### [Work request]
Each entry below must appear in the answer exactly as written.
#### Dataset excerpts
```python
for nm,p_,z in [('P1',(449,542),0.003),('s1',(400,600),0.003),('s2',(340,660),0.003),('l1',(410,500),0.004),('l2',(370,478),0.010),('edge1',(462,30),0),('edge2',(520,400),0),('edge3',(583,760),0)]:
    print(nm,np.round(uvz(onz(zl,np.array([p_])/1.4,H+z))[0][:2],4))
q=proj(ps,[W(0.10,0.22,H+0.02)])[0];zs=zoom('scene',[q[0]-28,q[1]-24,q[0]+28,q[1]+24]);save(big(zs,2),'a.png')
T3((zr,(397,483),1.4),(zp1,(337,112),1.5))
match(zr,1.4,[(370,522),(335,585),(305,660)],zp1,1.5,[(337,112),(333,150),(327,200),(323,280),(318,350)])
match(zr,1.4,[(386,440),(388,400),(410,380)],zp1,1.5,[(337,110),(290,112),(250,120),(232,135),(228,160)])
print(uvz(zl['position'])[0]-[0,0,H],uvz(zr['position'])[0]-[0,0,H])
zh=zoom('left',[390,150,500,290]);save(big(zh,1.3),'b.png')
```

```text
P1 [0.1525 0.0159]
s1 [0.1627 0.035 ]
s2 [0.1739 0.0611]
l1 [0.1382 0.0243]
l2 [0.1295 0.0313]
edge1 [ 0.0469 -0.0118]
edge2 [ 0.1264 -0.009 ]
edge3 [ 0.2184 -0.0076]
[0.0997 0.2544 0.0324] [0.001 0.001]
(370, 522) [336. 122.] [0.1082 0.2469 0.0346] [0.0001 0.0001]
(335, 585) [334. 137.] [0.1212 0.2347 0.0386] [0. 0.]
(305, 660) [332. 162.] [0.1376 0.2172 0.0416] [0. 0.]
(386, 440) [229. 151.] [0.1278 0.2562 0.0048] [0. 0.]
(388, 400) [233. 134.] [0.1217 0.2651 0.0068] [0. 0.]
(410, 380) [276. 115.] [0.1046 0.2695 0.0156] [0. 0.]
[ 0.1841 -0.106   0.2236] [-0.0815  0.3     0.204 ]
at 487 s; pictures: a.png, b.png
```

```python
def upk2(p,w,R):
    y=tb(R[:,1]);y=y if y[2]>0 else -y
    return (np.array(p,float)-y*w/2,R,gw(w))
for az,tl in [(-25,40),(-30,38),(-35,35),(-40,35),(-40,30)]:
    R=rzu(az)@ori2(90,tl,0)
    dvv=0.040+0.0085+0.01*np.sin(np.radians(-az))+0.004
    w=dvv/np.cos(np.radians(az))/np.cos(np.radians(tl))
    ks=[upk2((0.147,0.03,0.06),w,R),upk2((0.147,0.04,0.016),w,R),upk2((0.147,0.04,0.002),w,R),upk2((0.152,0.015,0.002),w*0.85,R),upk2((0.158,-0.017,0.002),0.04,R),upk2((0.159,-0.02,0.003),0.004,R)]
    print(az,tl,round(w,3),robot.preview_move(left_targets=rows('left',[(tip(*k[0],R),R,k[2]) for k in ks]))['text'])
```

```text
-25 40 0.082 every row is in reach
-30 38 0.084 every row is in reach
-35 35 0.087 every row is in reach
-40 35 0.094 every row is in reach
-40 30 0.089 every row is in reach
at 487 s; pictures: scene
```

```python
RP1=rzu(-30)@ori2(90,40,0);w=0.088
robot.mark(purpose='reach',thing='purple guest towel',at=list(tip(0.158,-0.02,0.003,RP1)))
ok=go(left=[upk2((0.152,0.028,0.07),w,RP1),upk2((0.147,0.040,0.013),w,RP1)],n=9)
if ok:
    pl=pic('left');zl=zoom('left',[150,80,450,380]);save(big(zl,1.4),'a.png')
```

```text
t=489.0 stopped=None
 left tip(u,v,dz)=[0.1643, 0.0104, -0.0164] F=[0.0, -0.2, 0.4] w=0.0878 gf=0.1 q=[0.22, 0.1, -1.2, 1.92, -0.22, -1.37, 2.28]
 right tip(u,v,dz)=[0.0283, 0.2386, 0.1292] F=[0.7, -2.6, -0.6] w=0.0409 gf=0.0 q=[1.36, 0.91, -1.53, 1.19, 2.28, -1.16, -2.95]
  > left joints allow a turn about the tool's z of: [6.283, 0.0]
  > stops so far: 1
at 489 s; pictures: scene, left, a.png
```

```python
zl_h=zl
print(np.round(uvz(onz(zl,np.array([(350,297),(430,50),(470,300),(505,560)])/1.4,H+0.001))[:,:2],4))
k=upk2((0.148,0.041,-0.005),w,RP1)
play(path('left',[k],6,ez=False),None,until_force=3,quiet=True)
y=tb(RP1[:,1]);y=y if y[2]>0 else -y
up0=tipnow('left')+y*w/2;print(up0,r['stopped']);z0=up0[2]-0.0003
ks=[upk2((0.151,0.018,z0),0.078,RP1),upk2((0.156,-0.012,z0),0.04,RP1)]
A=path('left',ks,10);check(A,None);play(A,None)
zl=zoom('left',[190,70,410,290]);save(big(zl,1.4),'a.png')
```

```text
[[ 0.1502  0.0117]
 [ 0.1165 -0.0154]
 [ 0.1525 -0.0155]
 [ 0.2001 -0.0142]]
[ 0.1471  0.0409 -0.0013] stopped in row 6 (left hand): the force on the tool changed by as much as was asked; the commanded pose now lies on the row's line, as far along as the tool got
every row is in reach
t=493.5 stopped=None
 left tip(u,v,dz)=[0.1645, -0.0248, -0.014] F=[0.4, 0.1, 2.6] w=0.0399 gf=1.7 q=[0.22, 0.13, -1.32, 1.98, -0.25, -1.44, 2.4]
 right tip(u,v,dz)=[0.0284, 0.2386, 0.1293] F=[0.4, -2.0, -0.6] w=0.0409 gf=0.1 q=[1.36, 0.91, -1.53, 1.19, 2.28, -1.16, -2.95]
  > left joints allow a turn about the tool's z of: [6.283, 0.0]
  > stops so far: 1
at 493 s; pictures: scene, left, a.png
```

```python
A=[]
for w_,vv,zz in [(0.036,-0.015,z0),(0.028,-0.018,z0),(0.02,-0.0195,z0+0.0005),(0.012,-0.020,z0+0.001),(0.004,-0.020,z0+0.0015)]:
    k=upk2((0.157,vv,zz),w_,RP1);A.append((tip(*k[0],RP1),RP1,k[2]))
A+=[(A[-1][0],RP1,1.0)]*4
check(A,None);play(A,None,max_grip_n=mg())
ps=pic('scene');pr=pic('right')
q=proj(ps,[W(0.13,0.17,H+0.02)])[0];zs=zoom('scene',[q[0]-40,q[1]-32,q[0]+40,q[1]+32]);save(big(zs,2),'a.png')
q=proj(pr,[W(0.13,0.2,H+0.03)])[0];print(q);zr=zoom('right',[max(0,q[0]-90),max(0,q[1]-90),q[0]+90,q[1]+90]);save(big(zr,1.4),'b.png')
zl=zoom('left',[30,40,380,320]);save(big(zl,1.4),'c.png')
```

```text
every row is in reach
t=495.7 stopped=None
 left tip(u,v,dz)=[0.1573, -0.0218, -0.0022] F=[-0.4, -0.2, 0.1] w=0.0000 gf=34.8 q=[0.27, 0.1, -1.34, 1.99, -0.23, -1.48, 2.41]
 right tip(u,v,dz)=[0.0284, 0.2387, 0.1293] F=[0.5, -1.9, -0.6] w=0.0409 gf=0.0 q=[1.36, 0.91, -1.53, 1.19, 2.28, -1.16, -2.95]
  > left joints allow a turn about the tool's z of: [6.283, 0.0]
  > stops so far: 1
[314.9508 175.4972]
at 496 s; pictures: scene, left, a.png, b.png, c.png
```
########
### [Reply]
```python
for nm,p_,z in [('P1',(449,542),0.003),('s1',(400,600),0.003),('s2',(340,660),0.003),('l1',(410,500),0.004),('l2',(370,478),0.010),('edge1',(462,30),0),('edge2',(520,400),0),('edge3',(583,760),0)]:
    print(nm,np.round(uvz(onz(zl,np.array([p_])/1.4,H+z))[0][:2],4))
q=proj(ps,[W(0.10,0.22,H+0.02)])[0];zs=zoom('scene',[q[0]-28,q[1]-24,q[0]+28,q[1]+24]);save(big(zs,2),'a.png')
T3((zr,(397,483),1.4),(zp1,(337,112),1.5))
match(zr,1.4,[(370,522),(335,585),(305,660)],zp1,1.5,[(337,112),(333,150),(327,200),(323,280),(318,350)])
match(zr,1.4,[(386,440),(388,400),(410,380)],zp1,1.5,[(337,110),(290,112),(250,120),(232,135),(228,160)])
print(uvz(zl['position'])[0]-[0,0,H],uvz(zr['position'])[0]-[0,0,H])
zh=zoom('left',[390,150,500,290]);save(big(zh,1.3),'b.png')
```

```text
P1 [0.1525 0.0159]
s1 [0.1627 0.035 ]
s2 [0.1739 0.0611]
l1 [0.1382 0.0243]
l2 [0.1295 0.0313]
edge1 [ 0.0469 -0.0118]
edge2 [ 0.1264 -0.009 ]
edge3 [ 0.2184 -0.0076]
[0.0997 0.2544 0.0324] [0.001 0.001]
(370, 522) [336. 122.] [0.1082 0.2469 0.0346] [0.0001 0.0001]
(335, 585) [334. 137.] [0.1212 0.2347 0.0386] [0. 0.]
(305, 660) [332. 162.] [0.1376 0.2172 0.0416] [0. 0.]
(386, 440) [229. 151.] [0.1278 0.2562 0.0048] [0. 0.]
(388, 400) [233. 134.] [0.1217 0.2651 0.0068] [0. 0.]
(410, 380) [276. 115.] [0.1046 0.2695 0.0156] [0. 0.]
[ 0.1841 -0.106   0.2236] [-0.0815  0.3     0.204 ]
at 487 s; pictures: a.png, b.png
```

```python
def upk2(p,w,R):
    y=tb(R[:,1]);y=y if y[2]>0 else -y
    return (np.array(p,float)-y*w/2,R,gw(w))
for az,tl in [(-25,40),(-30,38),(-35,35),(-40,35),(-40,30)]:
    R=rzu(az)@ori2(90,tl,0)
    dvv=0.040+0.0085+0.01*np.sin(np.radians(-az))+0.004
    w=dvv/np.cos(np.radians(az))/np.cos(np.radians(tl))
    ks=[upk2((0.147,0.03,0.06),w,R),upk2((0.147,0.04,0.016),w,R),upk2((0.147,0.04,0.002),w,R),upk2((0.152,0.015,0.002),w*0.85,R),upk2((0.158,-0.017,0.002),0.04,R),upk2((0.159,-0.02,0.003),0.004,R)]
    print(az,tl,round(w,3),robot.preview_move(left_targets=rows('left',[(tip(*k[0],R),R,k[2]) for k in ks]))['text'])
```

```text
-25 40 0.082 every row is in reach
-30 38 0.084 every row is in reach
-35 35 0.087 every row is in reach
-40 35 0.094 every row is in reach
-40 30 0.089 every row is in reach
at 487 s; pictures: scene
```

```python
RP1=rzu(-30)@ori2(90,40,0);w=0.088
robot.mark(purpose='reach',thing='purple guest towel',at=list(tip(0.158,-0.02,0.003,RP1)))
ok=go(left=[upk2((0.152,0.028,0.07),w,RP1),upk2((0.147,0.040,0.013),w,RP1)],n=9)
if ok:
    pl=pic('left');zl=zoom('left',[150,80,450,380]);save(big(zl,1.4),'a.png')
```

```text
t=489.0 stopped=None
 left tip(u,v,dz)=[0.1643, 0.0104, -0.0164] F=[0.0, -0.2, 0.4] w=0.0878 gf=0.1 q=[0.22, 0.1, -1.2, 1.92, -0.22, -1.37, 2.28]
 right tip(u,v,dz)=[0.0283, 0.2386, 0.1292] F=[0.7, -2.6, -0.6] w=0.0409 gf=0.0 q=[1.36, 0.91, -1.53, 1.19, 2.28, -1.16, -2.95]
  > left joints allow a turn about the tool's z of: [6.283, 0.0]
  > stops so far: 1
at 489 s; pictures: scene, left, a.png
```

```python
zl_h=zl
print(np.round(uvz(onz(zl,np.array([(350,297),(430,50),(470,300),(505,560)])/1.4,H+0.001))[:,:2],4))
k=upk2((0.148,0.041,-0.005),w,RP1)
play(path('left',[k],6,ez=False),None,until_force=3,quiet=True)
y=tb(RP1[:,1]);y=y if y[2]>0 else -y
up0=tipnow('left')+y*w/2;print(up0,r['stopped']);z0=up0[2]-0.0003
ks=[upk2((0.151,0.018,z0),0.078,RP1),upk2((0.156,-0.012,z0),0.04,RP1)]
A=path('left',ks,10);check(A,None);play(A,None)
zl=zoom('left',[190,70,410,290]);save(big(zl,1.4),'a.png')
```

```text
[[ 0.1502  0.0117]
 [ 0.1165 -0.0154]
 [ 0.1525 -0.0155]
 [ 0.2001 -0.0142]]
[ 0.1471  0.0409 -0.0013] stopped in row 6 (left hand): the force on the tool changed by as much as was asked; the commanded pose now lies on the row's line, as far along as the tool got
every row is in reach
t=493.5 stopped=None
 left tip(u,v,dz)=[0.1645, -0.0248, -0.014] F=[0.4, 0.1, 2.6] w=0.0399 gf=1.7 q=[0.22, 0.13, -1.32, 1.98, -0.25, -1.44, 2.4]
 right tip(u,v,dz)=[0.0284, 0.2386, 0.1293] F=[0.4, -2.0, -0.6] w=0.0409 gf=0.1 q=[1.36, 0.91, -1.53, 1.19, 2.28, -1.16, -2.95]
  > left joints allow a turn about the tool's z of: [6.283, 0.0]
  > stops so far: 1
at 493 s; pictures: scene, left, a.png
```

```python
A=[]
for w_,vv,zz in [(0.036,-0.015,z0),(0.028,-0.018,z0),(0.02,-0.0195,z0+0.0005),(0.012,-0.020,z0+0.001),(0.004,-0.020,z0+0.0015)]:
    k=upk2((0.157,vv,zz),w_,RP1);A.append((tip(*k[0],RP1),RP1,k[2]))
A+=[(A[-1][0],RP1,1.0)]*4
check(A,None);play(A,None,max_grip_n=mg())
ps=pic('scene');pr=pic('right')
q=proj(ps,[W(0.13,0.17,H+0.02)])[0];zs=zoom('scene',[q[0]-40,q[1]-32,q[0]+40,q[1]+32]);save(big(zs,2),'a.png')
q=proj(pr,[W(0.13,0.2,H+0.03)])[0];print(q);zr=zoom('right',[max(0,q[0]-90),max(0,q[1]-90),q[0]+90,q[1]+90]);save(big(zr,1.4),'b.png')
zl=zoom('left',[30,40,380,320]);save(big(zl,1.4),'c.png')
```

```text
every row is in reach
t=495.7 stopped=None
 left tip(u,v,dz)=[0.1573, -0.0218, -0.0022] F=[-0.4, -0.2, 0.1] w=0.0000 gf=34.8 q=[0.27, 0.1, -1.34, 1.99, -0.23, -1.48, 2.41]
 right tip(u,v,dz)=[0.0284, 0.2387, 0.1293] F=[0.5, -1.9, -0.6] w=0.0409 gf=0.0 q=[1.36, 0.91, -1.53, 1.19, 2.28, -1.16, -2.95]
  > left joints allow a turn about the tool's z of: [6.283, 0.0]
  > stops so far: 1
[314.9508 175.4972]
at 496 s; pictures: scene, left, a.png, b.png, c.png
```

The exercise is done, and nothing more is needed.